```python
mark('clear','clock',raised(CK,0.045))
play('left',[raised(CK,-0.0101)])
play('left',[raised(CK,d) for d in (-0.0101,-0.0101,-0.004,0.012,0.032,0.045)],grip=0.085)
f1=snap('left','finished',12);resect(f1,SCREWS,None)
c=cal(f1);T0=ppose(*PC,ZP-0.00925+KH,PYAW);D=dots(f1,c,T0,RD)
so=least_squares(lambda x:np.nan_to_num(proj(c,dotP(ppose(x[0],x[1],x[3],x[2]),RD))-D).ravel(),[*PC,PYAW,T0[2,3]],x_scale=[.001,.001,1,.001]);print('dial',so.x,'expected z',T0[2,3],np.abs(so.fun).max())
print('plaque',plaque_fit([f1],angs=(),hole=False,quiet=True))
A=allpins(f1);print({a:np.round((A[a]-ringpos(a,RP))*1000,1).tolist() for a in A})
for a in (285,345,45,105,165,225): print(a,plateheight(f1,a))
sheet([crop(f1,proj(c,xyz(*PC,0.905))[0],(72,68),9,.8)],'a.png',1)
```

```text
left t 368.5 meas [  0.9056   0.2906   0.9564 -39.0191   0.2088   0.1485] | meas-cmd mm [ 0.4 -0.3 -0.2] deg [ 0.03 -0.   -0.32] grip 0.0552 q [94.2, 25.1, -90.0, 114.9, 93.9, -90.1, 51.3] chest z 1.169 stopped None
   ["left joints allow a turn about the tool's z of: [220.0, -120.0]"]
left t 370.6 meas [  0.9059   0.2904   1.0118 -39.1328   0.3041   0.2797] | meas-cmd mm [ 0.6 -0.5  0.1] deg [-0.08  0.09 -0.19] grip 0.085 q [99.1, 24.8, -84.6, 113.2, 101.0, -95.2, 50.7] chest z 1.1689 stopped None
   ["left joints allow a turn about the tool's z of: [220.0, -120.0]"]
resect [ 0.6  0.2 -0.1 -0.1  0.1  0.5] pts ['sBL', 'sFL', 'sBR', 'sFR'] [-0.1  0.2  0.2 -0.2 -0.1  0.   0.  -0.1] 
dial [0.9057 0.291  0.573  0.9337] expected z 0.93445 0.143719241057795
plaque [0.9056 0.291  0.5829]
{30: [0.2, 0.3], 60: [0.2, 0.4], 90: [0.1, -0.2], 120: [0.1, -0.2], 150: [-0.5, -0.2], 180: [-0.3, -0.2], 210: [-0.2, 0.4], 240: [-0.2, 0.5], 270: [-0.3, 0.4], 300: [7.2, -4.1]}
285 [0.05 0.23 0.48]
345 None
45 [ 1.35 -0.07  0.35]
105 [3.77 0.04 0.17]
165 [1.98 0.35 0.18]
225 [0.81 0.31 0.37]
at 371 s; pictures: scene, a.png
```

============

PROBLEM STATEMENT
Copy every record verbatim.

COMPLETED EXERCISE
```python
mark('clear','clock',raised(CK,0.045))
play('left',[raised(CK,-0.0101)])
play('left',[raised(CK,d) for d in (-0.0101,-0.0101,-0.004,0.012,0.032,0.045)],grip=0.085)
f1=snap('left','finished',12);resect(f1,SCREWS,None)
c=cal(f1);T0=ppose(*PC,ZP-0.00925+KH,PYAW);D=dots(f1,c,T0,RD)
so=least_squares(lambda x:np.nan_to_num(proj(c,dotP(ppose(x[0],x[1],x[3],x[2]),RD))-D).ravel(),[*PC,PYAW,T0[2,3]],x_scale=[.001,.001,1,.001]);print('dial',so.x,'expected z',T0[2,3],np.abs(so.fun).max())
print('plaque',plaque_fit([f1],angs=(),hole=False,quiet=True))
A=allpins(f1);print({a:np.round((A[a]-ringpos(a,RP))*1000,1).tolist() for a in A})
for a in (285,345,45,105,165,225): print(a,plateheight(f1,a))
sheet([crop(f1,proj(c,xyz(*PC,0.905))[0],(72,68),9,.8)],'a.png',1)
```

```text
left t 368.5 meas [  0.9056   0.2906   0.9564 -39.0191   0.2088   0.1485] | meas-cmd mm [ 0.4 -0.3 -0.2] deg [ 0.03 -0.   -0.32] grip 0.0552 q [94.2, 25.1, -90.0, 114.9, 93.9, -90.1, 51.3] chest z 1.169 stopped None
   ["left joints allow a turn about the tool's z of: [220.0, -120.0]"]
left t 370.6 meas [  0.9059   0.2904   1.0118 -39.1328   0.3041   0.2797] | meas-cmd mm [ 0.6 -0.5  0.1] deg [-0.08  0.09 -0.19] grip 0.085 q [99.1, 24.8, -84.6, 113.2, 101.0, -95.2, 50.7] chest z 1.1689 stopped None
   ["left joints allow a turn about the tool's z of: [220.0, -120.0]"]
resect [ 0.6  0.2 -0.1 -0.1  0.1  0.5] pts ['sBL', 'sFL', 'sBR', 'sFR'] [-0.1  0.2  0.2 -0.2 -0.1  0.   0.  -0.1] 
dial [0.9057 0.291  0.573  0.9337] expected z 0.93445 0.143719241057795
plaque [0.9056 0.291  0.5829]
{30: [0.2, 0.3], 60: [0.2, 0.4], 90: [0.1, -0.2], 120: [0.1, -0.2], 150: [-0.5, -0.2], 180: [-0.3, -0.2], 210: [-0.2, 0.4], 240: [-0.2, 0.5], 270: [-0.3, 0.4], 300: [7.2, -4.1]}
285 [0.05 0.23 0.48]
345 None
45 [ 1.35 -0.07  0.35]
105 [3.77 0.04 0.17]
165 [1.98 0.35 0.18]
225 [0.81 0.31 0.37]
at 371 s; pictures: scene, a.png
```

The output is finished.